The guy who developed ToC fight made an AI that would have learned from thousands of player vs player fights, and play like a player would. What was the response:
- you cant know what the AI will do, it is crap
- you wont be able to watch a YouTube tutorial to know the fight, it is crap
- general *I cant be special in that fight so I dont like it* feeling
The guy who developed the game in which AI would make an ecosystem in which the players would have to understand things like seasons, and sustainability to not die next winter, they would complain that the game was unfairly simply denying them progression artificially. The problem is that they would go anywhere, destroy everything, loot everything, and then move to the next place, and do the same, you know, like humans often do.
Change on what the NPC does by giving more conditions to watch out is not "better AI", it is just "bigger AI". The NPC does not change its behavior, it just behave more often. That might seem "better AI", but it is like what happen with a "Space combat" game I play (adult game, sue me
And you might even not know that is the thing, because game studios, at least those not Bethesda, dont clash with players. Devs might, but studios dont. So when players say something is "unfair padding" or "impossible fight", or "money strategy", studios often dont argue that, instead they tell devs to dumb down the system.
That is what happened with that fight in WoW, long ago, which people said it was impossible. People have done that fight, but because "a lot" of people said it was impossible, they changed the fight and kinda admitted it was.
Companies which make money from game sales will never make better AI enemies. Or companions for that matter.
Some, if any, passion developers who do not live off game development might, but they also wont be that much interested in it, because then, the game itself wont be big enough to accommodate "smart AI".
It has to be a mod because 99% of players dont want what you want. Mods are a great way to give players who want something like that a way to incorporate it without changing the game for everyone else who doesnt share your opinion.
Is it perhaps possible to use the development kit they released in order to redesign enemy AI behavior?

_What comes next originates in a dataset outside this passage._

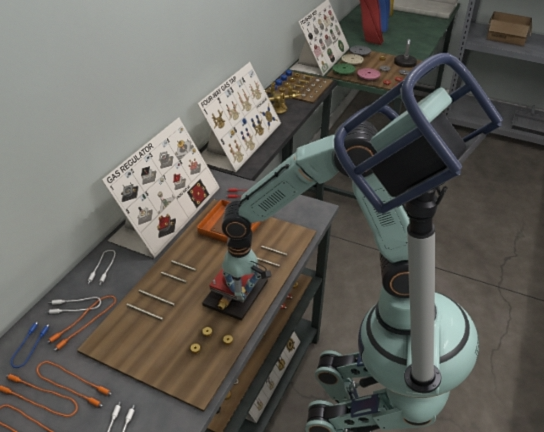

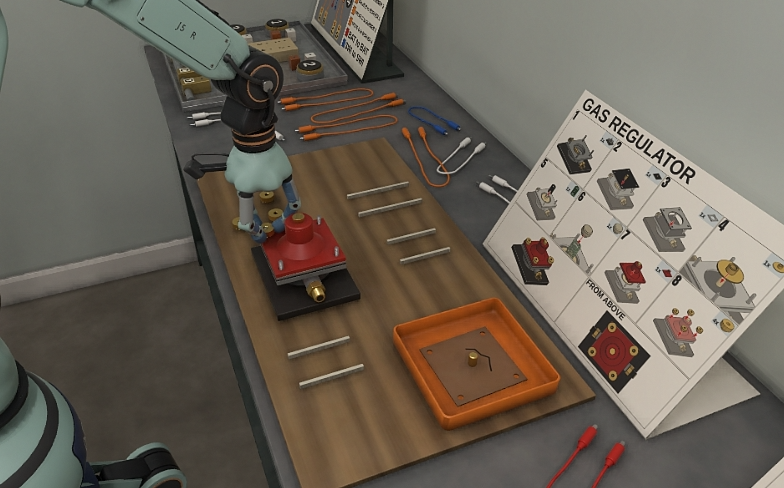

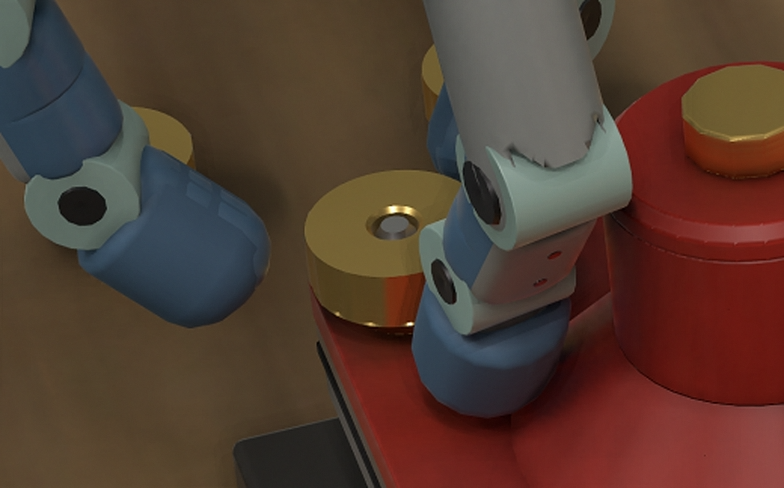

It would require lower-level access than most mods require. I've actually never heard of a game mod that significantly changes gameplay by altering/replacing AI routines.
I have modded many games, and I can say CP77 is not one of the most mod friendly of them all. It is even worse than Fallout 4.
Conan Exiles is a game that is "arguably" worse than CP77 in terms of tech (not ingame, lol, Conan is medieval like fantasy), but in terms of the game itself.
However, Funcom gives us a complete devkit for mods that have examples for mods besides the actual Unreal Engine modified project so we can test and run the mods in a development environment without running it in the actual game, so we can simulate, pause, etc.
And they offer us detailed instructions on how to integrate systems.
https://www.conanexiles.com/mods/
It requires knowledge, of course, but you can change NPCs almost from the ground up, to do whatever you want if you know how to do it.
It is orders of magnitude ahead of what CDPR offers for modding in any of their games.
Or Bethesda, or Hello Games.
While you can in other games change a scripted version of code, that the game then chooses to run or not, and limiting its uses, the Conan Devkit allows you to completely change the game in mechanics and gameplay if you want.
Still to see a game that allows that kind of freedom for modders.
The game itself, however, could use some enhancements and fixes, but for us modders, there is no better game.
I was hoping it was, because ever since the Great Consolization of 2008, we've had nothing like the freedom that we used to have when the AAA PC studios happily released software to allow users to modify the game.
What's annoying is that games can be modded without any kind of "Construction Set", "ModKit", etc., so one would think that a game that has software for specifically modifying the game (or for "creation") would allow even further modification.